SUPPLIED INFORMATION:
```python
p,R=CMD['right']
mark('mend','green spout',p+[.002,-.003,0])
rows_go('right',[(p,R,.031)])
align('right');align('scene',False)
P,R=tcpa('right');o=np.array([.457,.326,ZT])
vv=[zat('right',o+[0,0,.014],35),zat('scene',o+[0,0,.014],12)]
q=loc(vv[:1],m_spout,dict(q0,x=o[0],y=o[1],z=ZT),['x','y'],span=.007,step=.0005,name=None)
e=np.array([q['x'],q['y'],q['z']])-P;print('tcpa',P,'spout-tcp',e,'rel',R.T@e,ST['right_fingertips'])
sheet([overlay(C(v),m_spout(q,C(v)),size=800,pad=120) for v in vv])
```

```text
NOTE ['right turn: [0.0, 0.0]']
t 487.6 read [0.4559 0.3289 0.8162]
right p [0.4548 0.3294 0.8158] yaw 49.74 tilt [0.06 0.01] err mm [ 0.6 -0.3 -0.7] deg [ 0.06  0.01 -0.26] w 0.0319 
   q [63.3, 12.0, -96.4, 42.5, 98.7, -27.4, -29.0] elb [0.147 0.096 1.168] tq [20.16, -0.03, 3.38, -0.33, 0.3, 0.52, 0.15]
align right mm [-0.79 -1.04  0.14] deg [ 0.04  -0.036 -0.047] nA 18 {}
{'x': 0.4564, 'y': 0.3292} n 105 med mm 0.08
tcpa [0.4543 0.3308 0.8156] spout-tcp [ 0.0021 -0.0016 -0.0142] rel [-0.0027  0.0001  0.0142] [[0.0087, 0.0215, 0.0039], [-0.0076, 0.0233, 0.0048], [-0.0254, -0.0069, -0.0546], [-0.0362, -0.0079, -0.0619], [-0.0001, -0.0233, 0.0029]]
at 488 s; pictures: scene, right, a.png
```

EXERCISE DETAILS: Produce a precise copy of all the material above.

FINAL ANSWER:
```python
p,R=CMD['right']
mark('mend','green spout',p+[.002,-.003,0])
rows_go('right',[(p,R,.031)])
align('right');align('scene',False)
P,R=tcpa('right');o=np.array([.457,.326,ZT])
vv=[zat('right',o+[0,0,.014],35),zat('scene',o+[0,0,.014],12)]
q=loc(vv[:1],m_spout,dict(q0,x=o[0],y=o[1],z=ZT),['x','y'],span=.007,step=.0005,name=None)
e=np.array([q['x'],q['y'],q['z']])-P;print('tcpa',P,'spout-tcp',e,'rel',R.T@e,ST['right_fingertips'])
sheet([overlay(C(v),m_spout(q,C(v)),size=800,pad=120) for v in vv])
```

```text
NOTE ['right turn: [0.0, 0.0]']
t 487.6 read [0.4559 0.3289 0.8162]
right p [0.4548 0.3294 0.8158] yaw 49.74 tilt [0.06 0.01] err mm [ 0.6 -0.3 -0.7] deg [ 0.06  0.01 -0.26] w 0.0319 
   q [63.3, 12.0, -96.4, 42.5, 98.7, -27.4, -29.0] elb [0.147 0.096 1.168] tq [20.16, -0.03, 3.38, -0.33, 0.3, 0.52, 0.15]
align right mm [-0.79 -1.04  0.14] deg [ 0.04  -0.036 -0.047] nA 18 {}
{'x': 0.4564, 'y': 0.3292} n 105 med mm 0.08
tcpa [0.4543 0.3308 0.8156] spout-tcp [ 0.0021 -0.0016 -0.0142] rel [-0.0027  0.0001  0.0142] [[0.0087, 0.0215, 0.0039], [-0.0076, 0.0233, 0.0048], [-0.0254, -0.0069, -0.0546], [-0.0362, -0.0079, -0.0619], [-0.0001, -0.0233, 0.0029]]
at 488 s; pictures: scene, right, a.png
```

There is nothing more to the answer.